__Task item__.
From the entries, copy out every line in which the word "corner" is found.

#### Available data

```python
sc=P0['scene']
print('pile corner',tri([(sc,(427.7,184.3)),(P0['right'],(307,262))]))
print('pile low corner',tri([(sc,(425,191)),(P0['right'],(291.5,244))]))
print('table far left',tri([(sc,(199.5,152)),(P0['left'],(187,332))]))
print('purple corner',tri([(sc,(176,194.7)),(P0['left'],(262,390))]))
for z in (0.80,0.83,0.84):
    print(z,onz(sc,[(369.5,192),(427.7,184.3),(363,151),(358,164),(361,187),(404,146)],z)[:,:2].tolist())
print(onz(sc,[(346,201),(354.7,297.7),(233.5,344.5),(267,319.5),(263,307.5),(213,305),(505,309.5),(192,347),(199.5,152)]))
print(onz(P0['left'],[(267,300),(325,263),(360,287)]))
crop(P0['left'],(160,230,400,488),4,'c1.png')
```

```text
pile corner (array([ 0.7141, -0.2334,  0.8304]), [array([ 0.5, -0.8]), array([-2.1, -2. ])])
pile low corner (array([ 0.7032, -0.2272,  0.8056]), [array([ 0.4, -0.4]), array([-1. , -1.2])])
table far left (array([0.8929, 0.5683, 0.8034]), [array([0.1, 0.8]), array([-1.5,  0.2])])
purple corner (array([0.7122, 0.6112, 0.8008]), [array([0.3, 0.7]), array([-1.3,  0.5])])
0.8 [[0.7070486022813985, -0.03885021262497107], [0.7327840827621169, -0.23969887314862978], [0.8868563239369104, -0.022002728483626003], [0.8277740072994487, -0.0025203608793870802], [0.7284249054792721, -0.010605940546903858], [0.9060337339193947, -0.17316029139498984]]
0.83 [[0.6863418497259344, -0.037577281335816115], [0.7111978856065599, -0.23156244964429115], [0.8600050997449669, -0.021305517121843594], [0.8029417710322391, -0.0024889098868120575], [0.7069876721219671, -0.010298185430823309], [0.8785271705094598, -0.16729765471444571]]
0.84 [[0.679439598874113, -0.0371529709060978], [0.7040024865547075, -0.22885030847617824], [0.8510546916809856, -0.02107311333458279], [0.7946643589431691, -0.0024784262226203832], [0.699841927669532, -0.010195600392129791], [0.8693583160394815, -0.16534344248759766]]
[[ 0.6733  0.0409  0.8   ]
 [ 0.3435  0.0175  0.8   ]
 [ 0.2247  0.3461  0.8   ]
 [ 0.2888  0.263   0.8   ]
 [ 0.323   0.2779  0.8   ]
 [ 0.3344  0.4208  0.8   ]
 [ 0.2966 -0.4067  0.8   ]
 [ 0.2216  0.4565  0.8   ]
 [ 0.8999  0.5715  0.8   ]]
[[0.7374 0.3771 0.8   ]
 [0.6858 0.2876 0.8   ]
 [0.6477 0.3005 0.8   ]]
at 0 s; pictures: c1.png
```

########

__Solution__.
print('pile corner',tri([(sc,(427.7,184.3)),(P0['right'],(307,262))]))
print('pile low corner',tri([(sc,(425,191)),(P0['right'],(291.5,244))]))
print('purple corner',tri([(sc,(176,194.7)),(P0['left'],(262,390))]))
pile corner (array([ 0.7141, -0.2334,  0.8304]), [array([ 0.5, -0.8]), array([-2.1, -2. ])])
pile low corner (array([ 0.7032, -0.2272,  0.8056]), [array([ 0.4, -0.4]), array([-1. , -1.2])])
purple corner (array([0.7122, 0.6112, 0.8008]), [array([0.3, 0.7]), array([-1.3,  0.5])])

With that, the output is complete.